| name | kotlin-engineer |
| description | Kotlin 2.x policy and pitfalls. Use when writing, reviewing, or refactoring Kotlin code — enforces coroutine-safety, Flow correctness, null-safety, and API-design rules that LLMs frequently get wrong. |
Kotlin — policy & pitfalls
Baseline Kotlin knowledge (data/sealed/value classes, scope functions, null-safety operators, extension functions, suspend, Flow, when exhaustiveness) is assumed. This skill does not teach the language — it encodes the project policy and the traps that keep appearing in code review.
Setup Check (run first)
Before writing non-trivial code:
- Kotlin version — target 2.x when possible. Check
build.gradle(.kts) (kotlin("jvm") version "2.x") or libs.versions.toml.
- JDK target —
kotlin { jvmToolchain(21) } or compileOptions { targetCompatibility = JavaVersion.VERSION_21 }. Matters for virtual threads (21+) and records interop (17+).
- Compiler plugins —
kotlin("plugin.spring"), kotlin("plugin.jpa"), kotlinx-serialization, kotlin("kapt") vs com.google.devtools.ksp. Missing plugin.spring → final Spring classes can't be proxied. Missing plugin.jpa → InstantiationException: No default constructor.
- Lint —
detekt / ktlint configured? Follow the existing rules; don't introduce new violations.
- Build wrapper — use
./gradlew
MUST DO
- Null-safety via
?, ?., ?:, let, requireNotNull. Use !! only when null is a true contract violation — document why on the same line.
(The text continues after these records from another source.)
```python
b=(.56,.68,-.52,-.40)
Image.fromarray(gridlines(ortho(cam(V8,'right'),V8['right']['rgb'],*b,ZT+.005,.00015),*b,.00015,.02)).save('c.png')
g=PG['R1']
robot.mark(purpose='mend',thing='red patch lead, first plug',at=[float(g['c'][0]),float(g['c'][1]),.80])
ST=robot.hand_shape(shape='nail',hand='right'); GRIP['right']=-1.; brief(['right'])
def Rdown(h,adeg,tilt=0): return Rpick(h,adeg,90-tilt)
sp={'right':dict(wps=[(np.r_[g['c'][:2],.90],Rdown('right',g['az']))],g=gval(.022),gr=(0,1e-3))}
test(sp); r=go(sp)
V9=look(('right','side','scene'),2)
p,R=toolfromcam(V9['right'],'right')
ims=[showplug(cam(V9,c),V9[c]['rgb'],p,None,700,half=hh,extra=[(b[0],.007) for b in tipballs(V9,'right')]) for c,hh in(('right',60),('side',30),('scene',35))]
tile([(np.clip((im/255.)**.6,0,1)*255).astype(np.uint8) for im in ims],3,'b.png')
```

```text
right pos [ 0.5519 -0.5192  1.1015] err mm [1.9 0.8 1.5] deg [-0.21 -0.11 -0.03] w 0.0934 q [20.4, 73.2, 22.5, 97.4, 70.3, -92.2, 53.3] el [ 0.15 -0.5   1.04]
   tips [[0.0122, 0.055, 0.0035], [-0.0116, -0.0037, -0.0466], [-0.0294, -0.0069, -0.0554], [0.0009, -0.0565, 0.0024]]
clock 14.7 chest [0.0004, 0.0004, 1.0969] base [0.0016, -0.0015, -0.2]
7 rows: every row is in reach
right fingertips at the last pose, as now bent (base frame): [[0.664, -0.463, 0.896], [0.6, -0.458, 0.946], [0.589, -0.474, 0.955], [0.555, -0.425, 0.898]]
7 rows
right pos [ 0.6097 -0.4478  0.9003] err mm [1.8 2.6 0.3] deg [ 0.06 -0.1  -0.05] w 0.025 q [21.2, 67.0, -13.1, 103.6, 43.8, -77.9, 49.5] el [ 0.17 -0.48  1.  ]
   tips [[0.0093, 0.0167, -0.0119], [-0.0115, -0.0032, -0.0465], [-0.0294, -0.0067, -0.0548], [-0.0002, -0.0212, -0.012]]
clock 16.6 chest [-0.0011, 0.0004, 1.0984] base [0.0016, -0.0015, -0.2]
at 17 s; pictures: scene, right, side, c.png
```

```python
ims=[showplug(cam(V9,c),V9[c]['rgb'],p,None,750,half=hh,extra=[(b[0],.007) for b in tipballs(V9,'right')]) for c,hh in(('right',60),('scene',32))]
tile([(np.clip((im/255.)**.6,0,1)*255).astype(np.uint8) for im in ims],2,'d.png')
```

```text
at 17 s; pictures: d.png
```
- Sealed hierarchies for closed result / state types (
sealed interface Result { data class Success(...); data class Failure(...) }) + exhaustive when without else.
- Value classes (
@JvmInline value class) for domain identifiers (UserId, Email) — zero-overhead type-safety.
data class only for pure value types. Not for entities, services, or anything with behavior / lifecycle.
- Structured concurrency — inject
CoroutineScope, use coroutineScope { } / framework scopes (viewModelScope). Never GlobalScope.launch.
- Always rethrow
CancellationException in generic catch (e: Exception) blocks — swallowing it disables cancellation.
- Expose read-only Flow types —
val state: StateFlow<X> = _state.asStateFlow(). Never leak MutableStateFlow / MutableSharedFlow from an API.
withContext(Dispatchers.IO) / Default for blocking / CPU work inside suspend. Encapsulate dispatcher choice in the repository / data-source layer — not at call sites.
- Immutability by default —
val over var, List over MutableList in public API, copy() on data classes instead of mutation.
- Named arguments for 3+ parameters — prevents silent argument swaps at call sites.
MUST NOT DO
- No
!! without a commented reason. Refactor to ?.let { } / requireNotNull(x) { "why" }.
- No
runBlocking in production — only in main and tests. Inside a suspend function it's always a bug.
- No
GlobalScope.launch / GlobalScope.async — leaks, no structured cancellation.
- No swallowing
CancellationException. try/catch(Exception) without a cancellation rethrow silently disables cancellation.
- No
.first() / .single() on a hot Flow without a timeout — a source that never emits hangs the coroutine forever.
- No
async { }.await() sequentially when you want parallelism — it's the same as calling suspend directly. Use coroutineScope { val a = async { .. }; val b = async { .. }; a.await() + b.await() }.
- No
Dispatchers.Main / Dispatchers.IO references from common / multiplatform code unless the module is JVM-only.
- No platform-type leaks (
String!) in public API — annotate Java interop returns with @NotNull / @Nullable on the Java side, or cast explicitly.
- No catching
Throwable — you'll catch OutOfMemoryError, StackOverflowError, and cancellation. Use Exception and rethrow cancellation.
- No
lateinit var on primitives or nullable types — compile error. Use Delegates.notNull() for primitives.
Reference Guide
| Load when | File |
|---|
| Async / reactive code — coroutines, Flow, StateFlow/SharedFlow, cancellation, testing | references/coroutines.md |
API design — scope functions, value/data/sealed classes, extension functions, inline/reified, delegates, Result<T> | references/idioms.md |
| Gradle / tooling — Kotlin DSL, version catalogs, KSP vs kapt, multi-module layout, compiler plugins | references/build-setup.md |
Output Format
When producing code:
- A short plan (1–3 bullets) of what's changing.
- The code.
- A checklist of the non-obvious MUST rules applied.
When reviewing code: call out MUST-DO / MUST-NOT violations explicitly and suggest the minimal fix.